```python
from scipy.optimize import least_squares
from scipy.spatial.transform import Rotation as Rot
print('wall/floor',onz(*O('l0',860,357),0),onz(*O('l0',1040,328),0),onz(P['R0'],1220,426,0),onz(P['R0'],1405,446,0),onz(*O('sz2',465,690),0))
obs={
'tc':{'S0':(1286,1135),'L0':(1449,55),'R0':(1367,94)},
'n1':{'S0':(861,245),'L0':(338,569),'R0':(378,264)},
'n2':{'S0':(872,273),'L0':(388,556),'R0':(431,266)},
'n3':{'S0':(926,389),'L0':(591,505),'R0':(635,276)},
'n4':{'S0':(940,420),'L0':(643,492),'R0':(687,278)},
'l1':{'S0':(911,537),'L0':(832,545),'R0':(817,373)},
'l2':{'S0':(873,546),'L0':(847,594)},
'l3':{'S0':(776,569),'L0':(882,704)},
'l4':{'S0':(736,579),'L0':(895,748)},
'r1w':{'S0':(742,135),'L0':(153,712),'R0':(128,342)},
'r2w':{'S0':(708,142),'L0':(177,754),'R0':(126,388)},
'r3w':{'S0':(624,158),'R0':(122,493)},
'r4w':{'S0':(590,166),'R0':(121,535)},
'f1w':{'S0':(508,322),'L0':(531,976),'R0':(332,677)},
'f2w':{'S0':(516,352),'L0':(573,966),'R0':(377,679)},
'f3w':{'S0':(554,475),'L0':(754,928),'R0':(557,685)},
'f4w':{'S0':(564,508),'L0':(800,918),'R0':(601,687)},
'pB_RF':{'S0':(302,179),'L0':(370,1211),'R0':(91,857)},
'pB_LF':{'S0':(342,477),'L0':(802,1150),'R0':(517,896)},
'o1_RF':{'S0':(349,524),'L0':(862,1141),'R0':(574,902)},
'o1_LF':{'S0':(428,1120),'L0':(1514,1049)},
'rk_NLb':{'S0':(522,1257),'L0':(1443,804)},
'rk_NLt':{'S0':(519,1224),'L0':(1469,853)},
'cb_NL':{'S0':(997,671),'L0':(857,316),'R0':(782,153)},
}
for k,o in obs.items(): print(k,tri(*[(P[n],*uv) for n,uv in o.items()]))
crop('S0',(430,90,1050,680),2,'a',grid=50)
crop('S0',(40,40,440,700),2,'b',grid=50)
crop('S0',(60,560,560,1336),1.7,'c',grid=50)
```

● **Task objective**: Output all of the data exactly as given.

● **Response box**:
```python
from scipy.optimize import least_squares
from scipy.spatial.transform import Rotation as Rot
print('wall/floor',onz(*O('l0',860,357),0),onz(*O('l0',1040,328),0),onz(P['R0'],1220,426,0),onz(P['R0'],1405,446,0),onz(*O('sz2',465,690),0))
obs={
'tc':{'S0':(1286,1135),'L0':(1449,55),'R0':(1367,94)},
'n1':{'S0':(861,245),'L0':(338,569),'R0':(378,264)},
'n2':{'S0':(872,273),'L0':(388,556),'R0':(431,266)},
'n3':{'S0':(926,389),'L0':(591,505),'R0':(635,276)},
'n4':{'S0':(940,420),'L0':(643,492),'R0':(687,278)},
'l1':{'S0':(911,537),'L0':(832,545),'R0':(817,373)},
'l2':{'S0':(873,546),'L0':(847,594)},
'l3':{'S0':(776,569),'L0':(882,704)},
'l4':{'S0':(736,579),'L0':(895,748)},
'r1w':{'S0':(742,135),'L0':(153,712),'R0':(128,342)},
'r2w':{'S0':(708,142),'L0':(177,754),'R0':(126,388)},
'r3w':{'S0':(624,158),'R0':(122,493)},
'r4w':{'S0':(590,166),'R0':(121,535)},
'f1w':{'S0':(508,322),'L0':(531,976),'R0':(332,677)},
'f2w':{'S0':(516,352),'L0':(573,966),'R0':(377,679)},
'f3w':{'S0':(554,475),'L0':(754,928),'R0':(557,685)},
'f4w':{'S0':(564,508),'L0':(800,918),'R0':(601,687)},
'pB_RF':{'S0':(302,179),'L0':(370,1211),'R0':(91,857)},
'pB_LF':{'S0':(342,477),'L0':(802,1150),'R0':(517,896)},
'o1_RF':{'S0':(349,524),'L0':(862,1141),'R0':(574,902)},
'o1_LF':{'S0':(428,1120),'L0':(1514,1049)},
'rk_NLb':{'S0':(522,1257),'L0':(1443,804)},
'rk_NLt':{'S0':(519,1224),'L0':(1469,853)},
'cb_NL':{'S0':(997,671),'L0':(857,316),'R0':(782,153)},
}
for k,o in obs.items(): print(k,tri(*[(P[n],*uv) for n,uv in o.items()]))
crop('S0',(430,90,1050,680),2,'a',grid=50)
crop('S0',(40,40,440,700),2,'b',grid=50)
crop('S0',(60,560,560,1336),1.7,'c',grid=50)
```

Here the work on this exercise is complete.